Although my bankruptcy law offices are all in the state of Indiana, I like to stay on top of bankruptcy, foreclosure, and consumer debt news in other parts of the country. R., my banker friend from Portland, Oregon (the one who told me the story I shared in West Coast Story About Blockbuster Builder Gone Bankrupt) told me another true story, this one about a foreclosure that might have been prevented, but wasn’t.

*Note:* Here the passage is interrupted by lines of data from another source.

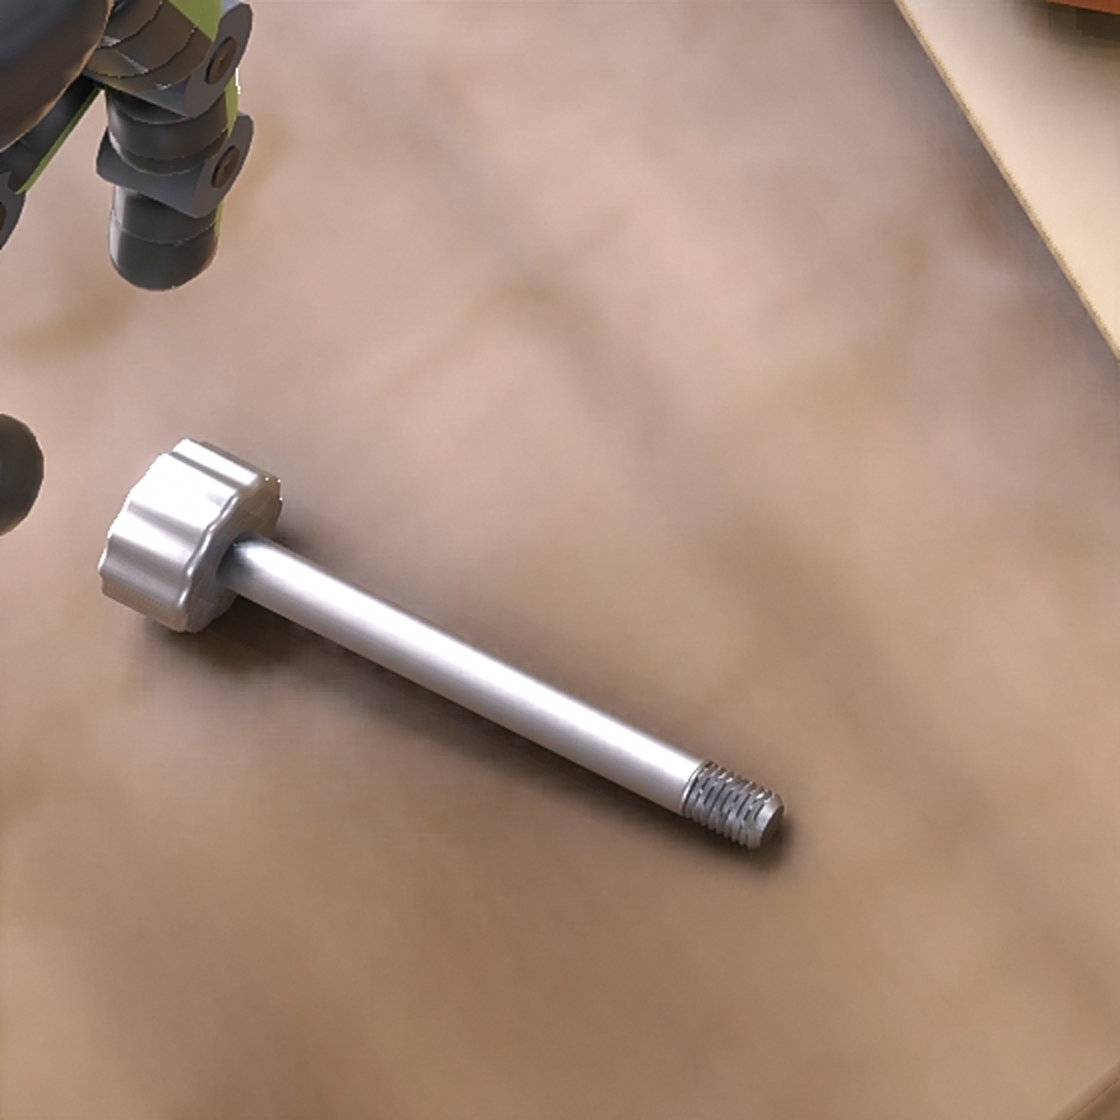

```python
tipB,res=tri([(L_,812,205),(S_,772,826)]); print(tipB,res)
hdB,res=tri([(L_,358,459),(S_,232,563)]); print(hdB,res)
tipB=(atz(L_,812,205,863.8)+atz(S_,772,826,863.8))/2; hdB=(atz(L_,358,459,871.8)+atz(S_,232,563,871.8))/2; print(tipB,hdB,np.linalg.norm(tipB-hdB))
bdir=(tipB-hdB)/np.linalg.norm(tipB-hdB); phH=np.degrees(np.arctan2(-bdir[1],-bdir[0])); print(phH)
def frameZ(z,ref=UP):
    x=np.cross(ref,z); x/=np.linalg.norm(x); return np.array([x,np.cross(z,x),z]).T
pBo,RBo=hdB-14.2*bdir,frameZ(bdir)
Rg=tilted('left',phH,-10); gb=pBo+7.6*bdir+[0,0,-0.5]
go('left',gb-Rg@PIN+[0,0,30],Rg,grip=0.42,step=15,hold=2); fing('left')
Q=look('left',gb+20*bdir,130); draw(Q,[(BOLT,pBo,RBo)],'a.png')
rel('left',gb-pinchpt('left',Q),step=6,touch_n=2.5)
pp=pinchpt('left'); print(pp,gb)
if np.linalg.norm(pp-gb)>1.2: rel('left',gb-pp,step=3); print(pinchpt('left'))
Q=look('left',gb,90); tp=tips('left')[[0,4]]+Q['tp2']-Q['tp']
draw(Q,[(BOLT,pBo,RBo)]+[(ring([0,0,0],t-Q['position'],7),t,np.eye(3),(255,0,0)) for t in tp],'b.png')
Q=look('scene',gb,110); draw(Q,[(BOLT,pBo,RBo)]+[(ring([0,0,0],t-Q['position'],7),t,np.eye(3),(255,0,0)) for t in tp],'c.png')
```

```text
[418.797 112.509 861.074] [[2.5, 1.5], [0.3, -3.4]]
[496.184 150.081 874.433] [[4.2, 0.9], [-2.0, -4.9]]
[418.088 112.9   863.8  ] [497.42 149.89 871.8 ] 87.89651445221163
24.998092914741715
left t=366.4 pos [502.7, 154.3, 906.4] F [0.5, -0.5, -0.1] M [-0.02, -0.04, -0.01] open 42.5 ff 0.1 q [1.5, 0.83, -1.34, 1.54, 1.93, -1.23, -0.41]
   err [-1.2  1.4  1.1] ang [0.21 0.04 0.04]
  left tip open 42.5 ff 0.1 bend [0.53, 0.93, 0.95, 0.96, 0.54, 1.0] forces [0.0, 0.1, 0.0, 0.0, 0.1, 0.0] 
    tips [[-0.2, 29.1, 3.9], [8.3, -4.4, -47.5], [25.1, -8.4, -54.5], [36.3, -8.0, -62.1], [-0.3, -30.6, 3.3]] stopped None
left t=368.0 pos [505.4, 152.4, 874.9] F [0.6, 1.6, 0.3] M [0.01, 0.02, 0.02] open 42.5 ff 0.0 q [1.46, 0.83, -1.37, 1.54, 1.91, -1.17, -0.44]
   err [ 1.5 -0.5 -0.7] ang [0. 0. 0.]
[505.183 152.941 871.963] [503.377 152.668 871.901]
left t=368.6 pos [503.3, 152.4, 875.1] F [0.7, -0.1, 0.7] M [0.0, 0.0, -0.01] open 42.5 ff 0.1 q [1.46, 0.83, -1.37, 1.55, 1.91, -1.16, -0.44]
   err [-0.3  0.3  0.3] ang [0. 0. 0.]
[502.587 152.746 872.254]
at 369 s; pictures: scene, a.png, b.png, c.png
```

R. received a call from a client saying a neighbor of his needed R.’s help and advice. The neighbor then got on the phone and explained to R. that he’d be losing his home to the bank in one week. The house had been appraised at $650,000 or so, and the mortgage balance was just under $400,000. R. began calling around to his own bank people and other lenders, but a loan package couldn’t be put together quickly enough. In fact, had there been just two more working days, a private temporary loan might have been worked out and the foreclosure might have been postponed long enough to obtain permanent refinancing. The worst of it is that, in Oregon, the owner loses his equity in a foreclosure. By waiting too long to get help, this debtor lost all his options, and also the equity he’d built up in the home..

As I emphasize in many of my bankruptcy blog posts (see Going, Going, Gone On Home Foreclosures), during the twenty-plus years I’ve practiced bankruptcy law, I have been urging folks to get professional advice as soon as their circumstances take a downward turn. The earlier I can help clients explore different options and negotiate with their creditors, the more options will be open to them.